Frank Zappa "Hot Rats"

By Ed Nimmervoll

Revolution, June/July 1970


Frank Zappa HOT RATS
Bizarre

Frank Zappa is the Mother of Invention.

The Mothers grew stale on Frank, not their fault or Frank’s, but they were becoming too much of an establishment to have the impact Frank wanted. There’d be too many people knowing, or thinking they were knowing, what the Mothers were all about. Uncle Meat and Burnt Weenie Sandwich express Frank’s frustration at having been rendered directionless.

He broke up the Mothers.

Hot Rats is his only work since that break-up, Frank saying “OK read some meaning into this – music.” So he and ex-Mother Ian Underwood gather around them a few musicians and that’s what they play – just music.
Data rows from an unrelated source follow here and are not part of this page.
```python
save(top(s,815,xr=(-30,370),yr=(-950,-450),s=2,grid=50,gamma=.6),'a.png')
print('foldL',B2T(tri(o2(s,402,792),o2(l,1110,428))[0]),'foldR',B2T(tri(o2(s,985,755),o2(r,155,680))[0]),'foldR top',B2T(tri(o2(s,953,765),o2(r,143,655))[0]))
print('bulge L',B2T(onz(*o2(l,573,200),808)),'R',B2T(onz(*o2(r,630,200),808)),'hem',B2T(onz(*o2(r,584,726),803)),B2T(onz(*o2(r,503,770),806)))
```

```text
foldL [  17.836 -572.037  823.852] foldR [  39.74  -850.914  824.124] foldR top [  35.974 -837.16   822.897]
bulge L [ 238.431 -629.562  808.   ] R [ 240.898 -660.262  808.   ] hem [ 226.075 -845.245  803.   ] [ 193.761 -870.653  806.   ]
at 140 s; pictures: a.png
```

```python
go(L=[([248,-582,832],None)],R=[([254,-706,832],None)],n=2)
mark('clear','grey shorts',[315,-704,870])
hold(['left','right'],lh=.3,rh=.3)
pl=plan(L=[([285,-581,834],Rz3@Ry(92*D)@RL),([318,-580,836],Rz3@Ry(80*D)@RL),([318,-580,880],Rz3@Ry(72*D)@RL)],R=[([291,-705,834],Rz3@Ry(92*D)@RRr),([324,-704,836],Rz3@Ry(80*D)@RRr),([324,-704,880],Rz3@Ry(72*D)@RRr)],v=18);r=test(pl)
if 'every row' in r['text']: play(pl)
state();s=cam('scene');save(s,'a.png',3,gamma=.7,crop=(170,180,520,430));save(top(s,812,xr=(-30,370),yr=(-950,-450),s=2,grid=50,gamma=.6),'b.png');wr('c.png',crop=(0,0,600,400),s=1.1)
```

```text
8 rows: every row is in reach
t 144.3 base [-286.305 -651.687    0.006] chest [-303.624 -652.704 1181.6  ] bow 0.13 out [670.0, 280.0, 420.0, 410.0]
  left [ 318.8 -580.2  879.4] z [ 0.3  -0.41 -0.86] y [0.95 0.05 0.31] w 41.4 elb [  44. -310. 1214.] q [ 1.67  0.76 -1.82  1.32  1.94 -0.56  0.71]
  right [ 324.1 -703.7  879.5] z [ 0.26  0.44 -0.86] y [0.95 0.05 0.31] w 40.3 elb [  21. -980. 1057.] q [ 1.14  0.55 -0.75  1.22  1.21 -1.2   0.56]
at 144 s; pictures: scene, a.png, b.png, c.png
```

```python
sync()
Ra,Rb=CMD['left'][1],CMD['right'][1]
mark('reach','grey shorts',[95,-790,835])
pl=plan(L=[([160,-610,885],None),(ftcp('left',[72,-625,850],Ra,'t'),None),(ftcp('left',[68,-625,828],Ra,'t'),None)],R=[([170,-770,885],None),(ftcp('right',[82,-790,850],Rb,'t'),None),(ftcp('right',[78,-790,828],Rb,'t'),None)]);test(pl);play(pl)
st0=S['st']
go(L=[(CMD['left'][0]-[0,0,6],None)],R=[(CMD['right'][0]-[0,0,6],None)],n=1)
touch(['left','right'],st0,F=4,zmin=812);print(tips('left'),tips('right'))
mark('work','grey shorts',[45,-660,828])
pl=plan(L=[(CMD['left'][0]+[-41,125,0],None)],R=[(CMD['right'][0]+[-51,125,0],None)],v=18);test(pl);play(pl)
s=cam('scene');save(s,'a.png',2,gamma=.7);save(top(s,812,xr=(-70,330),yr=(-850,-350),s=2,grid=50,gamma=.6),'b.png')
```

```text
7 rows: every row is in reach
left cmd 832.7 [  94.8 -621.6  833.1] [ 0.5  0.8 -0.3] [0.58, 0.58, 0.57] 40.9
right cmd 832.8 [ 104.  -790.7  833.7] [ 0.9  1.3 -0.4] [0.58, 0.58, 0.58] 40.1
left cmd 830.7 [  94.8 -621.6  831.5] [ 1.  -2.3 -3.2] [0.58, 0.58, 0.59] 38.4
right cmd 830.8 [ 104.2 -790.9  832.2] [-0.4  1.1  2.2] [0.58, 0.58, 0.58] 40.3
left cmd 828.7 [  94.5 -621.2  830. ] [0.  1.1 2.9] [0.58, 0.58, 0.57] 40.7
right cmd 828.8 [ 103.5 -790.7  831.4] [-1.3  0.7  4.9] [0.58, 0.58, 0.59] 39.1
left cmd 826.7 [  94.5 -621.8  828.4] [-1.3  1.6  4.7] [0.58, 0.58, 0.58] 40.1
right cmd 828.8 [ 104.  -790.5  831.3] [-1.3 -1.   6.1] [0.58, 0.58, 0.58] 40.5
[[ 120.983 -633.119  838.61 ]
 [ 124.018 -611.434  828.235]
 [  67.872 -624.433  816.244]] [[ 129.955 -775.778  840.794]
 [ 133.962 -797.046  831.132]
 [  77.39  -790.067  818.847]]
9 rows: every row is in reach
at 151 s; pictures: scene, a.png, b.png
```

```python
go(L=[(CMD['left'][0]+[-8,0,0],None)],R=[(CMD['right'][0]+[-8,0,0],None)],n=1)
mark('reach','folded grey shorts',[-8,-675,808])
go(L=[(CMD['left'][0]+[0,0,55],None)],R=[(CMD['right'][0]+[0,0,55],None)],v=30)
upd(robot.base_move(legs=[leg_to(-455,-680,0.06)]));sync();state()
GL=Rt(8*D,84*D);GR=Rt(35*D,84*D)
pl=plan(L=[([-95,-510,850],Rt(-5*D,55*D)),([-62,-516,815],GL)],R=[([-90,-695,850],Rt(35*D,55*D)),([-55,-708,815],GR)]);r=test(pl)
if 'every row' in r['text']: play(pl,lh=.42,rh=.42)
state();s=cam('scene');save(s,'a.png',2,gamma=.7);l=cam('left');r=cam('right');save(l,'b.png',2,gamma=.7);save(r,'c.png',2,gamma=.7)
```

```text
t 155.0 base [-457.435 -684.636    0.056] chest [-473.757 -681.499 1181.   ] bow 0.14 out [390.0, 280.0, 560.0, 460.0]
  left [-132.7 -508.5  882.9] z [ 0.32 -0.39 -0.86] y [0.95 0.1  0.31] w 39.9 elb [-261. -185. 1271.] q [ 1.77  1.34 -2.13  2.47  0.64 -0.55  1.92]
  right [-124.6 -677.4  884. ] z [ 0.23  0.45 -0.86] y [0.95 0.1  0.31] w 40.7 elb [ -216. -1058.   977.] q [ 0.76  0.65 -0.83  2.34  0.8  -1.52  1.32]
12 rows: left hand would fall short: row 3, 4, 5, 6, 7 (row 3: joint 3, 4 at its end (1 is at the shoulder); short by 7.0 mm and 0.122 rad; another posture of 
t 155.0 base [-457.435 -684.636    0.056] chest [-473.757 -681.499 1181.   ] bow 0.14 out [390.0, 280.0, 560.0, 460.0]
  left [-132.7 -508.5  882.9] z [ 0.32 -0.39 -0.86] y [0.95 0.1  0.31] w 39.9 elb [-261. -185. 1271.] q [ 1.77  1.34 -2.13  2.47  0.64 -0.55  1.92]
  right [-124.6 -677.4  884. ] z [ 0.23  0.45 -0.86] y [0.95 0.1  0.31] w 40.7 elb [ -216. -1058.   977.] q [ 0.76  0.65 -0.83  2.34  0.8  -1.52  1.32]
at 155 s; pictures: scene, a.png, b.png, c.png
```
There are no Mother’s trappings. No dialogues. No electronic distortions. No belches.

Frank chooses or creates themes around which the various line-ups improvise, Frank on guitar. There is the unmistakable touch of Zappa in the tracks, touches he’s introduced in the variations on Uncle Meat and Lumpy Gravy.

This shows Frank as a brilliant guitarist (“I had it all the time”) as he thunders and slides in and around the basic structures. He’s not a blues impovisationalist, more in a jazz mould, using wah wah like nobody else has used it, playing just everything.

One session has a vocal by Captain Beefheart, sung in his roughest of rasping styles flanking the long middle instrumental workings.

Unlike the music Frank composed for the Mothers Hot Rats is easy to get into. The first, “Peaches En Regalia” instantly demand your attention for its freshness. Then there’s “Willie The Pimp”, Beefheart, the lyrics and violin as feature. From there on it’s much the same, repetitive themes, even repetitive from track to track, around which Zappa builds layers of texture.

Probably the beauty of the album is the formlessness it takes on after having to pour hours into Mothers albums and their tight restless structures. Or maybe its beauty is just the briskness of the music.